Robert Freitas's 1980 seminal study of self-replication quantified the retrofitting of a contemporary project, Daedalus, with subsystems needed for self-replication. The study described the launching of a space probe containing a so-called seed factory capable of reproducing and launching yet another probe with another seed factory from a distant planet, ad infinitum. This type of device generally has been called a von Neumann probe, and it's the subject of many proposals and works of science fiction. NIAC has sponsored a large body of subsequent research into automated factory systems, self-assembly and other strategies to support its aeronautical mission.

Special challenges of biological materials

Biomaterial manufacture using 3D printers is of interest in space because materials such as wood and silk are extremely useful but difficult to transport. A team at the Office of the Chief Technologist at the NASA Ames Research Center and Stanford University is investigating the printing of biomaterials.

Packet of freeze-dried astronaut food

In theory, 3-D printing could add variety to astronauts' diets.

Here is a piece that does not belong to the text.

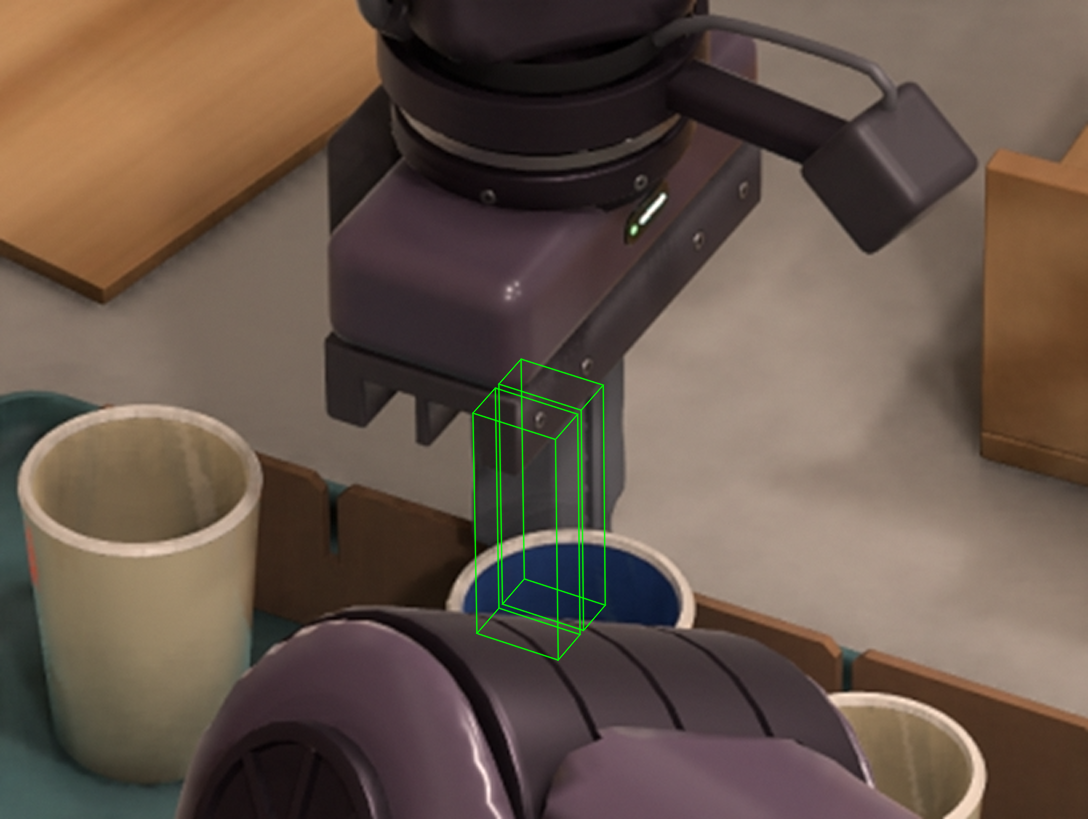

The impetus of such study is the need to reduce equipment and material “upmass” on a ship leaving earth by using local materials at the destination and creating things as they are needed. The ultimate goal is to print structured arrays of engineered cells to deposit or excrete biological materials in patterns that create useful biomaterials. The team also hopes to advance new ways of manufacturing and perhaps discover new composites.

Providing food to crewmembers on a long deep space flight is a challenge. A trip to Mars, for example, is calculated to take five years with our current technology, and the food system now employed will not be able to meet the nutritional needs of that crew. Refrigeration and freezing take up too many resources, and individually packaged long-shelf-life products are made with processes that severely degrade the micronutrients in the food. Systems and Materials Research Consultancy of Austin, Texas, is investigating the use of 3-D printing to provide a new alternative. This work is still years away from being tested on an actual flight.

Building the future in space

Additive manufacturing developments made in the space program will continue to advance both sustainable design and bio-inspired design. Additive manufacturing is enabling capabilities that are by their very nature biomimetic; self-replication is perhaps the best example. Going local, light and flexible are all objectives being pursued at NASA through 3-D printing and the results will continue to reap benefits for green design here on earth.